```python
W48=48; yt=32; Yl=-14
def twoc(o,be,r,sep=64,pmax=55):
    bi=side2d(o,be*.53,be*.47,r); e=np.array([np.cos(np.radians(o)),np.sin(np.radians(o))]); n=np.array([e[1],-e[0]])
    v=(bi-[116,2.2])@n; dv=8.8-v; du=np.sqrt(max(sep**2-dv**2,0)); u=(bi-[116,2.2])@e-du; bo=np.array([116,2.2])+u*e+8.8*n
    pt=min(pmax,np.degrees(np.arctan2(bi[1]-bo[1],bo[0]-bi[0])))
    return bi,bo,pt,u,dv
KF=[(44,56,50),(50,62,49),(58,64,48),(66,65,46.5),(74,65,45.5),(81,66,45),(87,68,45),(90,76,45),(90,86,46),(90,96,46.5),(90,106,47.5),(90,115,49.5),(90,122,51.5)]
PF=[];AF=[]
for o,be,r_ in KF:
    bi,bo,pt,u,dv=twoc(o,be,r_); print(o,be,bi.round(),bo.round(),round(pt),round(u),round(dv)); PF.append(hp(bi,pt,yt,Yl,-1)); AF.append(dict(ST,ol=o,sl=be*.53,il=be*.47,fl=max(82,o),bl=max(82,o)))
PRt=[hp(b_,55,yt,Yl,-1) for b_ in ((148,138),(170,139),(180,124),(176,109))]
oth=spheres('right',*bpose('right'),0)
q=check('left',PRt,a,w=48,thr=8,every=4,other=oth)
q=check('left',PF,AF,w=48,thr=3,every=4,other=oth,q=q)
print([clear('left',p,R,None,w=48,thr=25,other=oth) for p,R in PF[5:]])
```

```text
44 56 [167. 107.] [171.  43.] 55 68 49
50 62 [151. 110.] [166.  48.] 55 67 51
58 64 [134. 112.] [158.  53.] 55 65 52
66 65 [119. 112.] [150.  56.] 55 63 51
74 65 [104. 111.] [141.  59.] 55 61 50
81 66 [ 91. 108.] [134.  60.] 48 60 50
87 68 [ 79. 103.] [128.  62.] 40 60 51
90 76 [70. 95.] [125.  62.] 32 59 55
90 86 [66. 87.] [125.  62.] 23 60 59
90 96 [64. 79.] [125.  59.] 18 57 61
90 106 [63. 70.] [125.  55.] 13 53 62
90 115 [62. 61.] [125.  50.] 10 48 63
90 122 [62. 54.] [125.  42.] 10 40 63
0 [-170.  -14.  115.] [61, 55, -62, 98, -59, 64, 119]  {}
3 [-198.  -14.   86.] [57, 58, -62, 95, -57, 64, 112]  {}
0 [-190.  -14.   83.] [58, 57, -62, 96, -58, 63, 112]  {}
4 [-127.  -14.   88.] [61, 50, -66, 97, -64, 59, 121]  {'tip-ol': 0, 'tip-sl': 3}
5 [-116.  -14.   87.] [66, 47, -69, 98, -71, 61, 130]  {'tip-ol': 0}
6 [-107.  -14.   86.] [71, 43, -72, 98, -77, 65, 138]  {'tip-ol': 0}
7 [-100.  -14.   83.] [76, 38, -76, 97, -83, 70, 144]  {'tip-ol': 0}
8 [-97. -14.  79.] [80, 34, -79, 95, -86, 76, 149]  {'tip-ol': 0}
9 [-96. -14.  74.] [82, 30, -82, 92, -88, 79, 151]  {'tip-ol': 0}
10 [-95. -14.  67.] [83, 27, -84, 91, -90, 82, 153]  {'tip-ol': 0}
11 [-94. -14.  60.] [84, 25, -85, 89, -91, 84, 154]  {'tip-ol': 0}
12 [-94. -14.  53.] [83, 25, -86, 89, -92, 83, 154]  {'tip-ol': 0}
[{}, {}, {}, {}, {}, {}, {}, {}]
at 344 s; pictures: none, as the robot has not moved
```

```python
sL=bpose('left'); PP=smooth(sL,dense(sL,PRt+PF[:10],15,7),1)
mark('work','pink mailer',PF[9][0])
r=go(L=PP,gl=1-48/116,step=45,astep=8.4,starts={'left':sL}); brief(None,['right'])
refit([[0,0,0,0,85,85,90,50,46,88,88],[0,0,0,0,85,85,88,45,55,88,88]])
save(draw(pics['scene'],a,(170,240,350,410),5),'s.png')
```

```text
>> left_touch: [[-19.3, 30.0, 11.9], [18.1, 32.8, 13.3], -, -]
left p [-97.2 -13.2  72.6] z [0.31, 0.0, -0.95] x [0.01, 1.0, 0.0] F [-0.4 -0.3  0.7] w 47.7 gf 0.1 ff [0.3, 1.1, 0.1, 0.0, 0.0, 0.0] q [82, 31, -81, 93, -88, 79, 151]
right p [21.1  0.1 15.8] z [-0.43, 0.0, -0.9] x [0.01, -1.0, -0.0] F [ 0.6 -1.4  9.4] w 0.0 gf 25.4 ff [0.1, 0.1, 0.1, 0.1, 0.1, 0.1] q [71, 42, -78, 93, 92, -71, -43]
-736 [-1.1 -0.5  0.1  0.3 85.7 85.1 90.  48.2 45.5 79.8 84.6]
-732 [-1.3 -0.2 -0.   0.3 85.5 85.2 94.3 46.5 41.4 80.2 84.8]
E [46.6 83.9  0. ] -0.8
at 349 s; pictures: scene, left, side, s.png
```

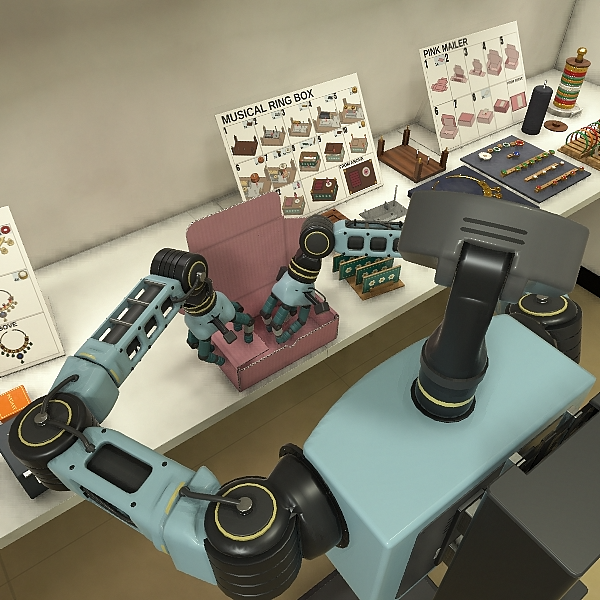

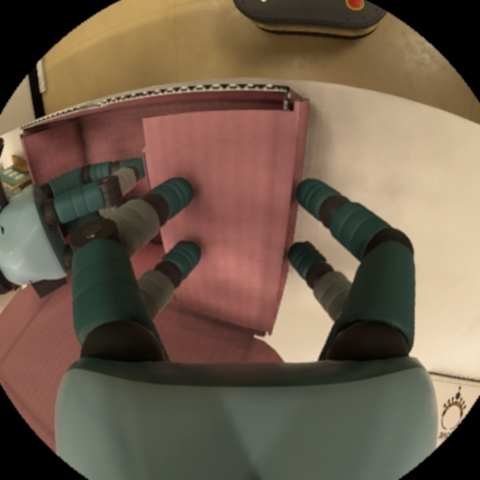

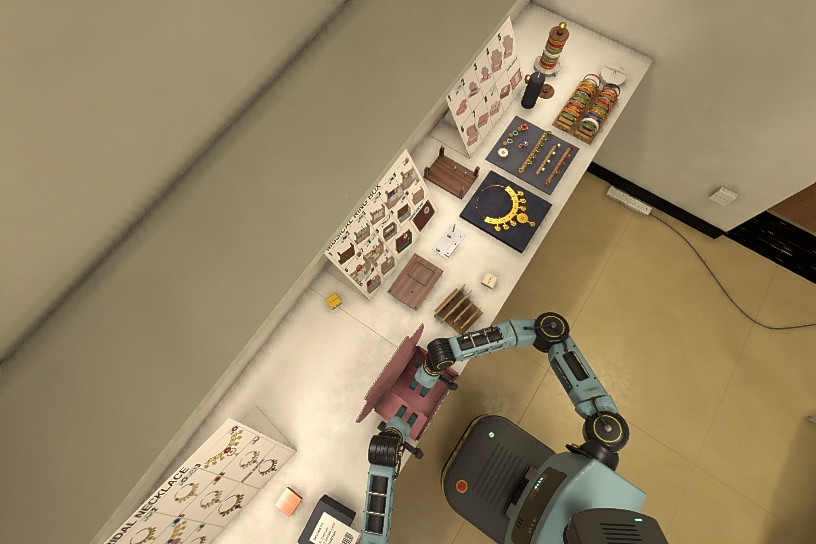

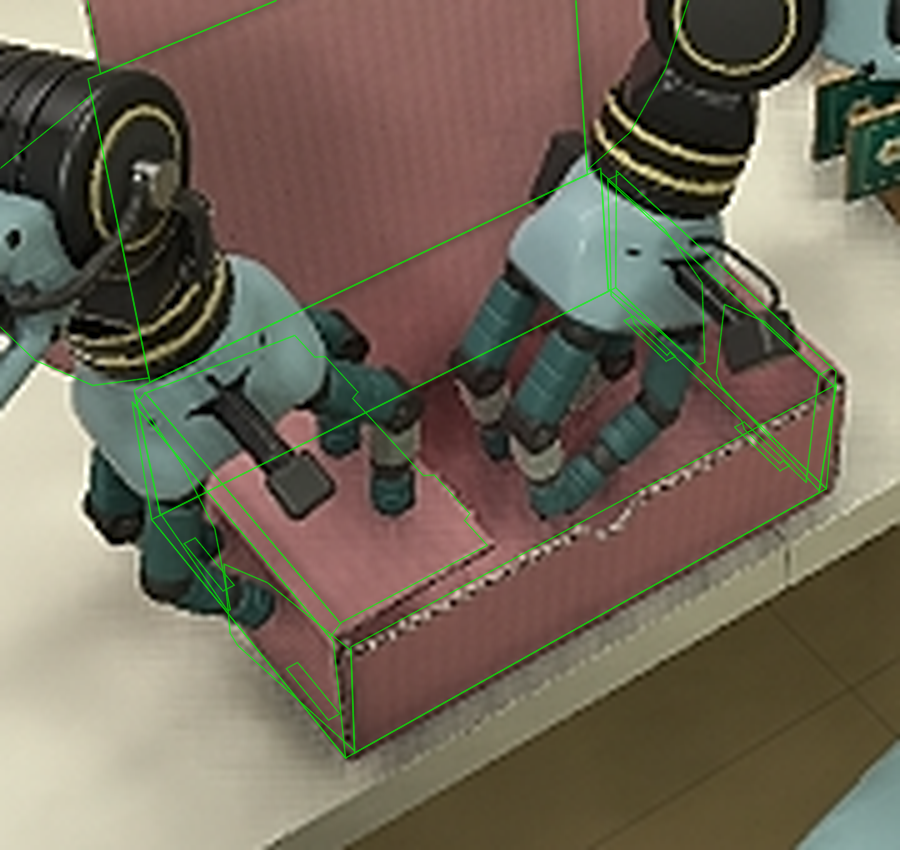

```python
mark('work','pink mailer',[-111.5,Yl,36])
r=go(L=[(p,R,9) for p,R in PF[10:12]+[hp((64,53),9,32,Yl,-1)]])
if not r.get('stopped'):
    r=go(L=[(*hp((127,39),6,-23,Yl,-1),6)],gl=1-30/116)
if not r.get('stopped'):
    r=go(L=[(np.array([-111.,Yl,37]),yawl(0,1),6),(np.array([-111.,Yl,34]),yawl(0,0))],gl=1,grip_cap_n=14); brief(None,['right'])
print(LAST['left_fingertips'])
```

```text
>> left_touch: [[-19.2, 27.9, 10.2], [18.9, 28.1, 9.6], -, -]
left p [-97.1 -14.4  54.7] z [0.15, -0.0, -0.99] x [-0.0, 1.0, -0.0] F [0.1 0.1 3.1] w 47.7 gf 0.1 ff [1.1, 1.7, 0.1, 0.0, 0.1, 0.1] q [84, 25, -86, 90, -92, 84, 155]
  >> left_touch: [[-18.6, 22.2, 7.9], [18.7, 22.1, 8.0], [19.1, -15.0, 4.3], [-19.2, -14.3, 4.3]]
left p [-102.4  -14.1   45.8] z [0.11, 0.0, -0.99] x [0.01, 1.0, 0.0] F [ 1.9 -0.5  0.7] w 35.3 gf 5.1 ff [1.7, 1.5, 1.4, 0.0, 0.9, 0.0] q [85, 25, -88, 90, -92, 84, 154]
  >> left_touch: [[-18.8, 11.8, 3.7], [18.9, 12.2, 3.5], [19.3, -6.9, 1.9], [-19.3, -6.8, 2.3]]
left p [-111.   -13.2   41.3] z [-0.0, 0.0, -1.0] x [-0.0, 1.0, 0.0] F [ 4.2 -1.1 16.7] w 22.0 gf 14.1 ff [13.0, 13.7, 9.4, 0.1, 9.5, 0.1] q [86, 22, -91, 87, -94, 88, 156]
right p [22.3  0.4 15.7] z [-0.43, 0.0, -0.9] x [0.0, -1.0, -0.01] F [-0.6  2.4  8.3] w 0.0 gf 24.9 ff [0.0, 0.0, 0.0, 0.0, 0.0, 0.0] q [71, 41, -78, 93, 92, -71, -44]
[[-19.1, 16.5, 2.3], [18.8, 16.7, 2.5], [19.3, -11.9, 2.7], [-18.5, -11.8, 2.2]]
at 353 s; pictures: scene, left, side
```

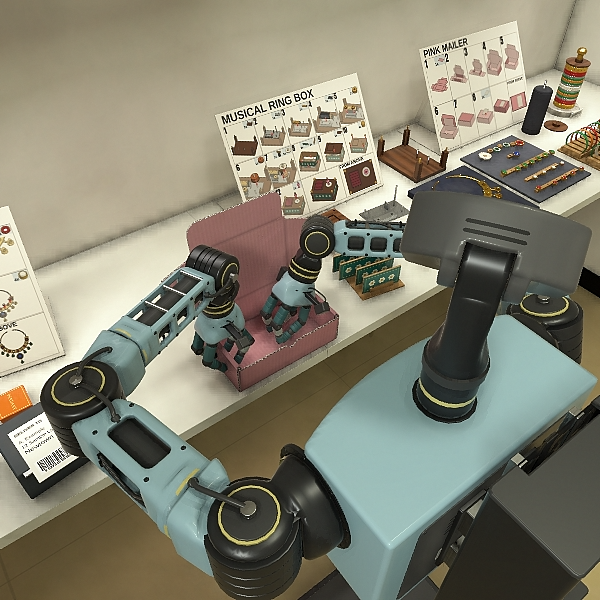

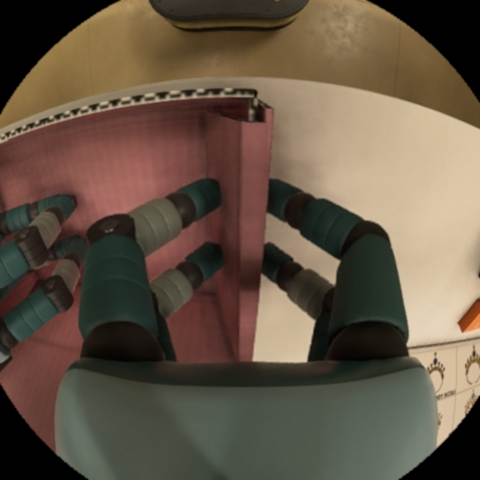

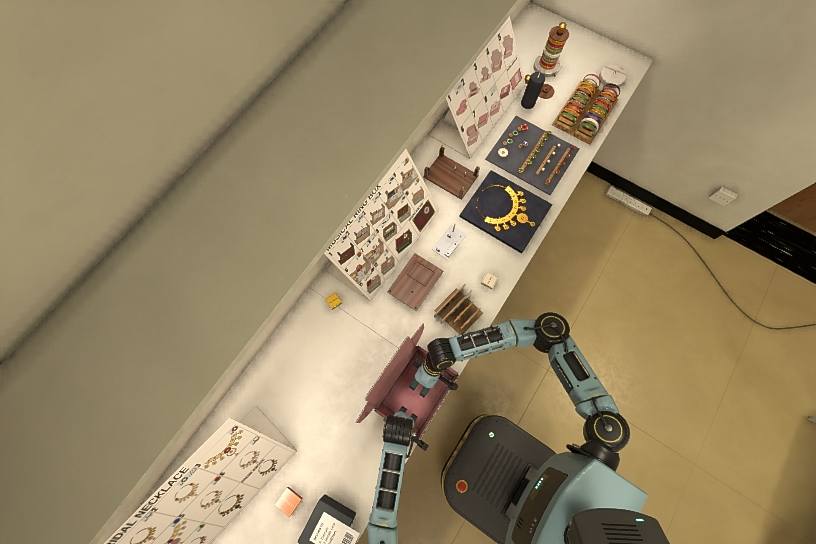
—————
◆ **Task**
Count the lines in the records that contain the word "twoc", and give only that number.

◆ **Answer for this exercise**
2